Write: public class StepTracker

Required behavior:

  • Constructor that stores the active-day step threshold in an instance variable
  • addDailySteps method that updates total steps, day count, and active-day count
  • averageSteps method that returns 0.0 when no days are recorded (avoid integer division)

How to Write the StepTracker Class Step-by-Step

// REPLACE WITH YOUR SOLUTION CODE
// Preserve indentation. Use 4 spaces, never tabs.
public class StepTracker {
    private int minSteps;
    private int totalSteps;
    private int numDays;
    private int activeDays;

    public StepTracker(int minimum) {
        minSteps = minimum;
    }

    public void addDailySteps(int steps) {
        totalSteps += steps;
        numDays++;
        if (steps >= minSteps) {
            activeDays++;
        }
    }

    public int activeDays() {
        return activeDays;
    }

    public double averageSteps() {
        if (numDays == 0) return 0.0;
        return (double) totalSteps / numDays;
    }
}

Official 9-Point Scoring Rubric for StepTracker

Pts Criterion
+1 Class header: public class StepTracker
+1 Constructor stores the minimum threshold in an instance variable
+1 Constructor header declared public
+1 Instance variables track total steps, day count, active days
+1 addDailySteps header and updates total/days
+1 addDailySteps increments active days when threshold met
+1 activeDays returns the active-day count
+1 averageSteps handles zero-days edge case (returns 0.0)
+1 averageSteps avoids integer division

Common Mistakes That Cost Points on FRQ 2

Mistake 1: Storing averageSteps as an instance variable. The rubric expects it computed on demand from totalSteps and numDays - storing a redundant variable risks staleness and wastes a rubric line.
Mistake 2: Forgetting the (double) cast in averageSteps. Writing return totalSteps / numDays performs integer division and returns 0 for any case where totalSteps < numDays. Cast one operand: return (double) totalSteps / numDays.
Mistake 3: Skipping the numDays == 0 guard. Without it, averageSteps throws ArithmeticException on the very first sample call before any days are added.
Key Insight: When two methods share state (addDailySteps writes, averageSteps reads), the cleanest design uses simple int counters and computes derived values like the average on demand. This avoids storing redundant state that can drift out of sync.

FAQs About 2019 AP CSA FRQ 2

What does 2019 AP CSA FRQ 2 StepTracker test?

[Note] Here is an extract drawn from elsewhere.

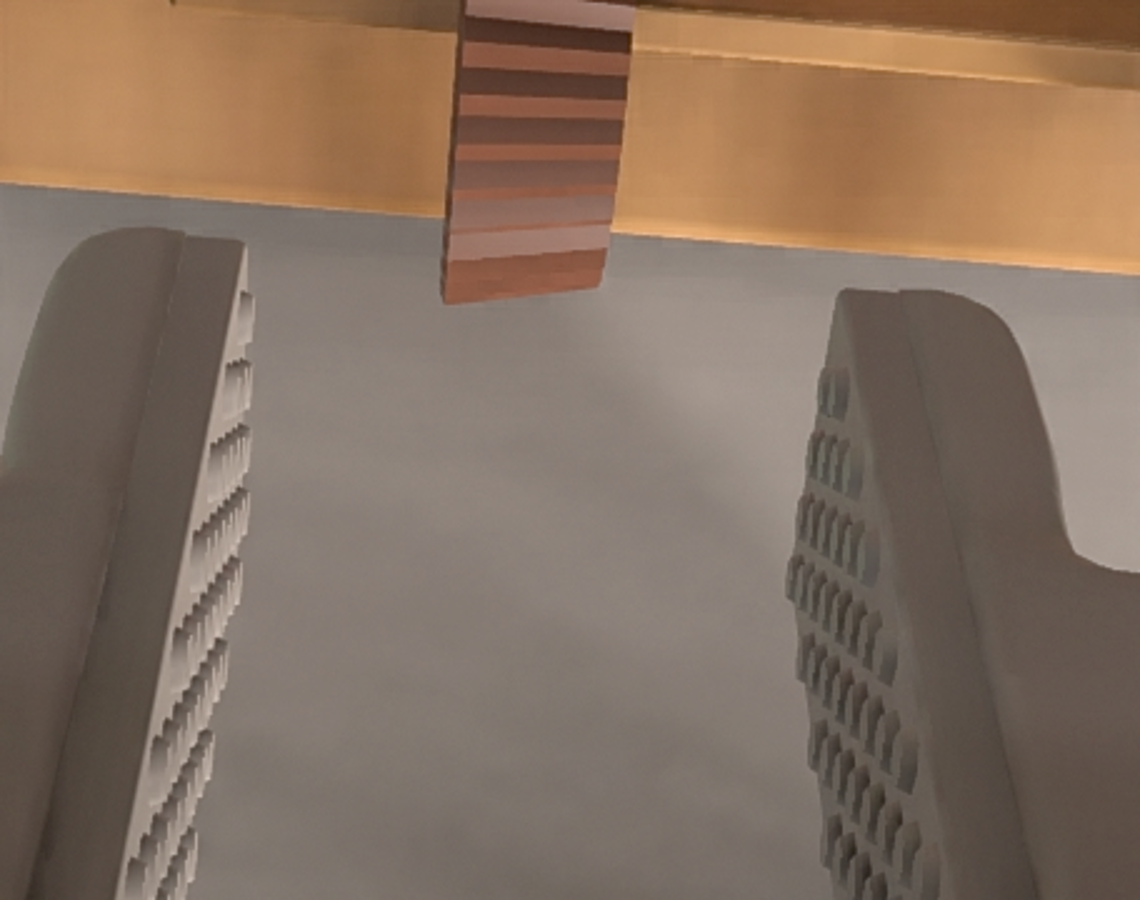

FRQ 2 tests writing a complete Java class with private instance variables, a constructor that stores a parameter, and methods that update and return state. The exam wants you to handle the zero-days edge case in averageSteps without integer division.

How many points is FRQ 2 worth?

9 points, awarded across the rubric criteria. FRQ 2 makes up about 11% of the AP CSA exam score.

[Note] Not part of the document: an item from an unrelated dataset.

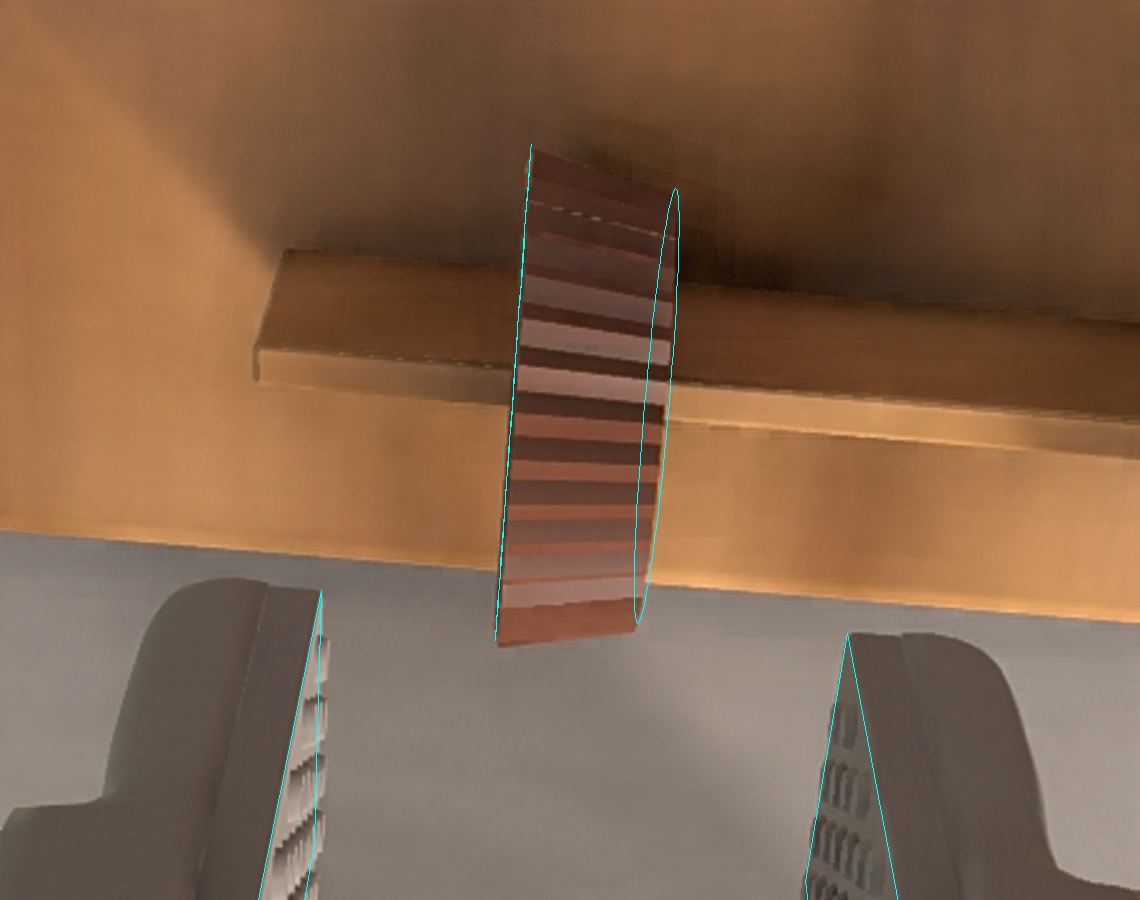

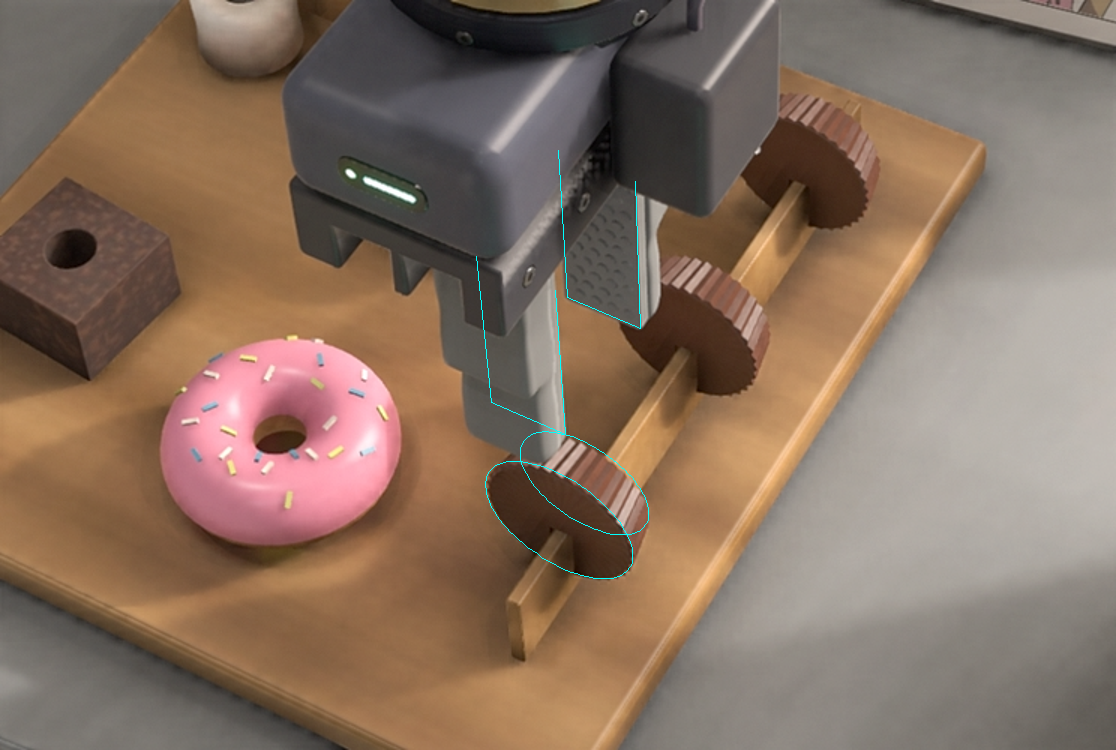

What is the most common mistake on 2019 FRQ 2 StepTracker?

Forgetting to cast to double in averageSteps. Without (double) on one operand, Java performs integer division and you lose decimal precision, which costs the rubric point.

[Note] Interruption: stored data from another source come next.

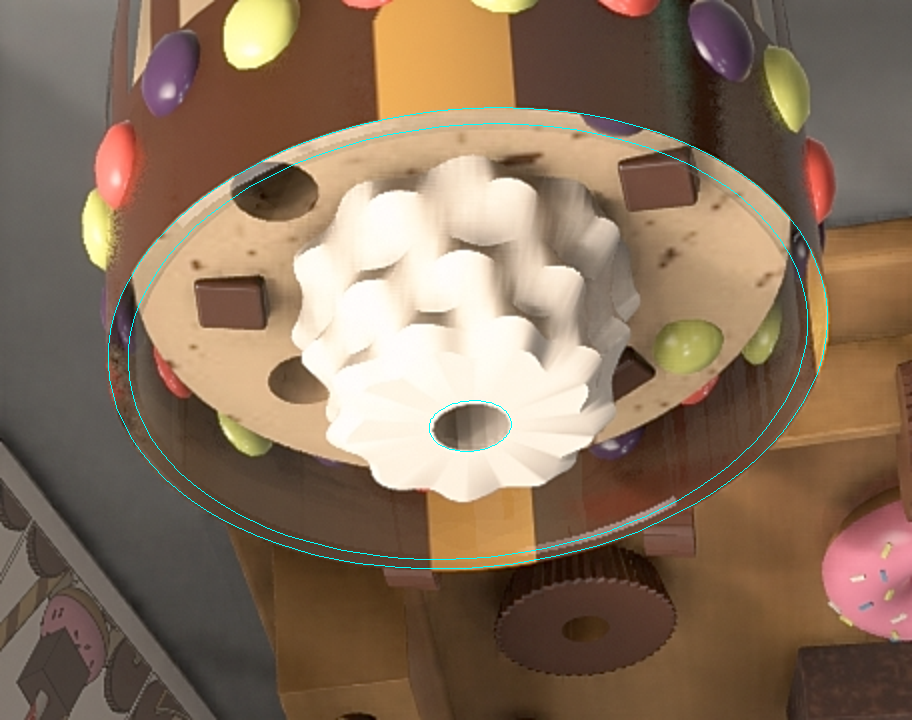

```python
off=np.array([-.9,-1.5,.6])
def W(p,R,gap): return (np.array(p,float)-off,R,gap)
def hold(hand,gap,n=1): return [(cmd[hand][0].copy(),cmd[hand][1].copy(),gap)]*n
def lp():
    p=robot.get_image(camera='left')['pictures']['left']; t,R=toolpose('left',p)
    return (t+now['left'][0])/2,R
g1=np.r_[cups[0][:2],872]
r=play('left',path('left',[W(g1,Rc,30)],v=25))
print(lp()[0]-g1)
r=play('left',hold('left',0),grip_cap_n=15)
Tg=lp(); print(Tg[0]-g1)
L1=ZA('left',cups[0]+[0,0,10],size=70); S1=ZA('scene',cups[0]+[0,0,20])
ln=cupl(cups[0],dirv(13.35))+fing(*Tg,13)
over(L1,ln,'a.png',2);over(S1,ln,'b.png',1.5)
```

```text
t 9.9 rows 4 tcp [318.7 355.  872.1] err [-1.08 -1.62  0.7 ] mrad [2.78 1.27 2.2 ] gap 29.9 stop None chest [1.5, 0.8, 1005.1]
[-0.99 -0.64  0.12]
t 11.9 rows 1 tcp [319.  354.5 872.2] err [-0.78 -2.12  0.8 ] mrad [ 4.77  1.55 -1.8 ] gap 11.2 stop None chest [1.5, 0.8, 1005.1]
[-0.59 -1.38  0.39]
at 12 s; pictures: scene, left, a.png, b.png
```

How long should I spend on FRQ 2?

Aim for 22 minutes per FRQ. The AP CSA free-response section is 90 minutes for 4 questions, so 22 minutes per question leaves a 2-minute buffer to review.

Is StepTracker still relevant for the 2026 AP CSA exam?

Yes. The current AP CSA 4-unit curriculum still tests class writing with constructors and instance variables, so StepTracker is excellent practice for the 2026 exam format.

Where can I find the official scoring guidelines?

College Board publishes the official scoring guidelines as a PDF on AP Central. The rubric on this page mirrors those criteria. You can download the official scoring guidelines here.

Related AP CSA FRQs to Practice Next

If you found StepTracker useful, work through these next to lock in the same Java concepts:

Why 2019 FRQ 2 Still Matters for the 2026 AP CSA Exam

The 2026 AP CSA curriculum reorganized the topic list into 4 units, but the FRQ types stayed the same. 2019 FRQ 2 (StepTracker) tests class writing with constructors and instance variables, which is still a core part of the exam. Practicing this question prepares you for the Bluebook digital test format and builds the muscle memory you need for the exam on Friday, May 15, 2026.